This work addresses the inherent trade-off in state space models (SSMs) between expressivity and computational efficiency: unstructured transition matrices are highly expressive but computationally expensive, whereas structured matrices are efficient yet limited in capacity. To reconcile this tension, we propose Flash PD-SSM, which introduces a dynamic discrete selection mechanism that adaptively chooses among trainable structured sparse matrices at each time step. This approach maintains training efficiency while closely approximating the finite-state automaton expressivity of unstructured SSMs. Empirically, Flash PD-SSM substantially advances long-sequence modeling performance, setting a new accuracy record on multivariate time series forecasting over sequences exceeding 17,000 steps. Moreover, as a plug-and-play module, it consistently enhances performance, throughput, and memory efficiency across language tasks.

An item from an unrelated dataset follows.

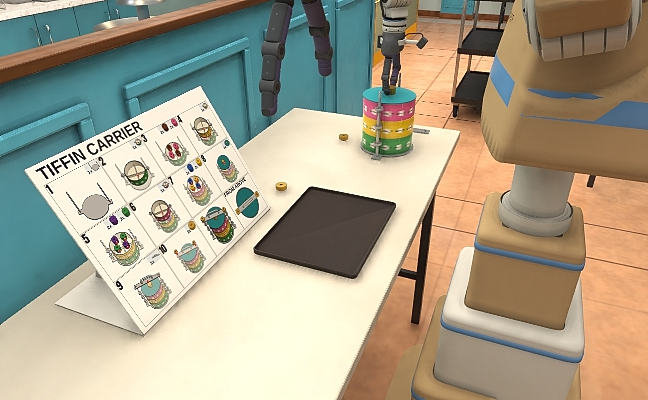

State-space models (SSMs) face a fundamental trade-off between efficiency and expressivity that is mainly dictated by the structure of the model's transition matrix. Unstructured transition matrices enable maximal expressivity, as measured by their ability to model finite-state automaton (FSA) transitions, but come at a prohibitively high compute and memory cost. In contrast, most structured transition matrix forms are highly efficient both in runtime and memory consumption, but suffer from limited expressivity. Building on recent work on structured sparse SSMs, we propose Flash PD-SSM, a novel SSM that achieves comparable throughput to widely-used structured SSMs with significantly better expressivity guarantees. Flash PD-SSM maintains a trainable set of structured sparse matrices, a single one of which is discretely selected at each time-step, enabling FSA expressiveness at the level of unstructured matrices while maintaining the efficiency required for training models at scale. First, we validate Flash PD-SSM against a suite of alternative models on synthetic mechanistic and state-tracking tasks, finding that its theoretical expressivity is achieved in practice. Second, on multivariate time-series tasks involving sequences of length over 17,000, we find that Flash PD-SSM defines a new state-of-the-art (SoTA) accuracy among competing SSM methods. Finally, we demonstrate that Flash PD-SSM is an effective drop-in replacement for hybrid LLMs, yielding improvements both in natural language state-tracking and in common language modeling scenarios. The model exhibits increased throughput and decreased memory consumption compared to SSMs widely used in frontier language models.